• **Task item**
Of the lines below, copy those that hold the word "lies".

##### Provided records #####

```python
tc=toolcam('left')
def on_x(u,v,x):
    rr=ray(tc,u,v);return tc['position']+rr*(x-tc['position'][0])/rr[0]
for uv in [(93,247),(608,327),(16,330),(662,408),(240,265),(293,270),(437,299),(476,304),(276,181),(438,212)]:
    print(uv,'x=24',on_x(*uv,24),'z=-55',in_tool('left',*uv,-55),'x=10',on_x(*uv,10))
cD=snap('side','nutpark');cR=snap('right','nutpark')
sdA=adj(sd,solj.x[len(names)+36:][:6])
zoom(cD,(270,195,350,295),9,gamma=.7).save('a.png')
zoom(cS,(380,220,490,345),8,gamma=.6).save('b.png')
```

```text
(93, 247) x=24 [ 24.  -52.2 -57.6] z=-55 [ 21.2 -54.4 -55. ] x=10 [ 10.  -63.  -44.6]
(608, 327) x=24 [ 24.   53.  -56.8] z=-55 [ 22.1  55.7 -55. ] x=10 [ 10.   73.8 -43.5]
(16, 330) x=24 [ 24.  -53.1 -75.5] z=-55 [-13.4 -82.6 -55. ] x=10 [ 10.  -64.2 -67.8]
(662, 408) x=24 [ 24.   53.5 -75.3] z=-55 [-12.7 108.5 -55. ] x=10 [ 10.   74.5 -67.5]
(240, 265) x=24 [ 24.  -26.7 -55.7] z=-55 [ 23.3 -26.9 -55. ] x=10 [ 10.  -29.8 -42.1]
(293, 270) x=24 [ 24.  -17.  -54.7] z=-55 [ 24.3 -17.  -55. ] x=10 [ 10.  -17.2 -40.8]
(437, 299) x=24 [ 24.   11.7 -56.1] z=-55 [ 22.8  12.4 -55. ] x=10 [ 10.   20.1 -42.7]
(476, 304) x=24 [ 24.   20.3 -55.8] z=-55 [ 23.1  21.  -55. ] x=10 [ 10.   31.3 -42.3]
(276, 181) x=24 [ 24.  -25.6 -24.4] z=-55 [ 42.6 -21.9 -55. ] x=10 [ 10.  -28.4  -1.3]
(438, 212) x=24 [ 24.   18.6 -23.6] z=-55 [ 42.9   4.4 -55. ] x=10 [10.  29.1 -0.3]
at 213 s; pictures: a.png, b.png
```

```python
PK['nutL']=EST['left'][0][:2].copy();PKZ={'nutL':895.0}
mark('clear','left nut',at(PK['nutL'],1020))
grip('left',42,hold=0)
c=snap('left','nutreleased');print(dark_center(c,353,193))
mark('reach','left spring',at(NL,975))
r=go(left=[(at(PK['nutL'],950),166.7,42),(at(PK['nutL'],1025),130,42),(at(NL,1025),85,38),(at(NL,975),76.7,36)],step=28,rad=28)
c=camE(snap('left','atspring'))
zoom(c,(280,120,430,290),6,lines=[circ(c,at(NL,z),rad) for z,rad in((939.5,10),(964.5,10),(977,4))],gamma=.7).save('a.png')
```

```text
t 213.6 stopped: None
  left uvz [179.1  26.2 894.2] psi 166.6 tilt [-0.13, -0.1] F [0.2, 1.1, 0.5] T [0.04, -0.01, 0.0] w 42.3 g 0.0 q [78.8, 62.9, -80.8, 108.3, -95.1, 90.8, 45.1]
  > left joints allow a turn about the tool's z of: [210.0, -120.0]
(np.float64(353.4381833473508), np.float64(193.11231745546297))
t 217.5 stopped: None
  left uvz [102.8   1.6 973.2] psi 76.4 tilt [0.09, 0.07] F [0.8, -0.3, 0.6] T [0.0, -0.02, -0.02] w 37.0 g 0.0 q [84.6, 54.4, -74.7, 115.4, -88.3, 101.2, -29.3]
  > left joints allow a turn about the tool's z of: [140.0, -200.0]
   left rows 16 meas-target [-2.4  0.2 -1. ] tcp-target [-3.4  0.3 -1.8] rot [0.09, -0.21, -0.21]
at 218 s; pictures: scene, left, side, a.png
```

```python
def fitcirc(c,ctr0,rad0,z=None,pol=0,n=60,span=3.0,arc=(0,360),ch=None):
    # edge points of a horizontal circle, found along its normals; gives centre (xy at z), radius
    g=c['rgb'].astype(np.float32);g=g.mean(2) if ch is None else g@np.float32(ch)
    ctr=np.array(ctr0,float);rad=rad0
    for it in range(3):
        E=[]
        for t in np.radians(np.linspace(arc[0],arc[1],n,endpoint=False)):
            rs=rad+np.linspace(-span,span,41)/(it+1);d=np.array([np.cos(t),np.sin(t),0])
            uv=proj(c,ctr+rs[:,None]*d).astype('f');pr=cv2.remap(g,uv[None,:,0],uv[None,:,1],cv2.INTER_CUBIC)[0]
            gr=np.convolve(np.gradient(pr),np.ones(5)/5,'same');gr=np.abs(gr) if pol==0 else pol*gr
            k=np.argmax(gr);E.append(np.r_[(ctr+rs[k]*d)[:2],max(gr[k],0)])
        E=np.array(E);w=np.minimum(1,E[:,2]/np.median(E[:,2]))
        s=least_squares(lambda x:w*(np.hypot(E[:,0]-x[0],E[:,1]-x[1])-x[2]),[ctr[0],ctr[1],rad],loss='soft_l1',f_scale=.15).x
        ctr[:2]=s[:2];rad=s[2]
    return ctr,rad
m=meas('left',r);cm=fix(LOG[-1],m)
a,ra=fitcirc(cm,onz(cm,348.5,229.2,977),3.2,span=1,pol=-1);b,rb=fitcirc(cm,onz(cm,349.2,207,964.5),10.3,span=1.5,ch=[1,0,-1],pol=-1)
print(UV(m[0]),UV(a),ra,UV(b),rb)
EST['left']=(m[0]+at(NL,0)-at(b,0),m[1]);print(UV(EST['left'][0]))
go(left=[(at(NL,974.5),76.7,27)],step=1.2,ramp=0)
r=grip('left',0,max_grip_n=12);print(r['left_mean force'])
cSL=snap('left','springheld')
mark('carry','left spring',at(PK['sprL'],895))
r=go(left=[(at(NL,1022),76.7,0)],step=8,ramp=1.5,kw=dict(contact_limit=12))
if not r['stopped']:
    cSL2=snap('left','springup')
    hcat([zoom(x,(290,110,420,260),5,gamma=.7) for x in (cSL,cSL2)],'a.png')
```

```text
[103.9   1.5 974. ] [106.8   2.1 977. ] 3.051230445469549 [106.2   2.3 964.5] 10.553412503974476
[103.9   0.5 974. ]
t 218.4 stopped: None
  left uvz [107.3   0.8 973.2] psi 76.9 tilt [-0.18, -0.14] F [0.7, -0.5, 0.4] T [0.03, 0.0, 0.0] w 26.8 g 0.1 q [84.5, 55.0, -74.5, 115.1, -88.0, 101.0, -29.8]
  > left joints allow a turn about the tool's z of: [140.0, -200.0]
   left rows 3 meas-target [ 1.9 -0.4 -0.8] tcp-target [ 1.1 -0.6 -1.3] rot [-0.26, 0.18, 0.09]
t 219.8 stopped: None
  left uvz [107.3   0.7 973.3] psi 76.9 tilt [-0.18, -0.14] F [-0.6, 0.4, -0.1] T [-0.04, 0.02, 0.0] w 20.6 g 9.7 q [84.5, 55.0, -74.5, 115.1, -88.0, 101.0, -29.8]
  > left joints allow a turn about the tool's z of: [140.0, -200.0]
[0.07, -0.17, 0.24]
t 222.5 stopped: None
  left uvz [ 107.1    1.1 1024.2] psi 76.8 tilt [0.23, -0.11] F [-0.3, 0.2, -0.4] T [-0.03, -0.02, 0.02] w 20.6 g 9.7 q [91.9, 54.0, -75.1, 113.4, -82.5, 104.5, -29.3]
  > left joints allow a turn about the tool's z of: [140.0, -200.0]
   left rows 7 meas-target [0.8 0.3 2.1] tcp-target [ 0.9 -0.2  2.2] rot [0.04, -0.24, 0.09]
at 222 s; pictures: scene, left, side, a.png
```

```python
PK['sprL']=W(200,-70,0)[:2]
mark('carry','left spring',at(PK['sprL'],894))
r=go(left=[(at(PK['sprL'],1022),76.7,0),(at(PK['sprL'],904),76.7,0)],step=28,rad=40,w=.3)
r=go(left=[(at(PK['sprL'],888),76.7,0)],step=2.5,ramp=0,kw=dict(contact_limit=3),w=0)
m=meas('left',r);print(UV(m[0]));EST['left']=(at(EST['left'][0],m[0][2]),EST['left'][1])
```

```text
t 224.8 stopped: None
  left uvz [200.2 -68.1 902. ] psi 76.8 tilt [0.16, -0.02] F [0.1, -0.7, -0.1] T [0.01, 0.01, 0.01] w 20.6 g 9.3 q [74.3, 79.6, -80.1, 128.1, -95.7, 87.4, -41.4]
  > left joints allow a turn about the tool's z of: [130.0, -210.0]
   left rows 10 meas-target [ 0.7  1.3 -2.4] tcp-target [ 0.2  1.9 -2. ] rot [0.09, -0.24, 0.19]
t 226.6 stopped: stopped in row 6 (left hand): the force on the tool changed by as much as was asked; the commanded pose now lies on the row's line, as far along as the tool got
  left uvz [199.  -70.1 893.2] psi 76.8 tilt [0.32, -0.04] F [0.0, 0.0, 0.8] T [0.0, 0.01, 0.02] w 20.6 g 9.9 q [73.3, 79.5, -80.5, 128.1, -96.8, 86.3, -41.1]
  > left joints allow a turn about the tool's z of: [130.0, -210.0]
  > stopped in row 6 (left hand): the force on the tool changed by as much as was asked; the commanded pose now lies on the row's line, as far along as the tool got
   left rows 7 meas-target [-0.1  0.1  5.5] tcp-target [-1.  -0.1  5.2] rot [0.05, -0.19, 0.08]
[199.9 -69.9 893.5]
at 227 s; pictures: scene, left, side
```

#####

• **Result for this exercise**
t 226.6 stopped: stopped in row 6 (left hand): the force on the tool changed by as much as was asked; the commanded pose now lies on the row's line, as far along as the tool got
  > stopped in row 6 (left hand): the force on the tool changed by as much as was asked; the commanded pose now lies on the row's line, as far along as the tool got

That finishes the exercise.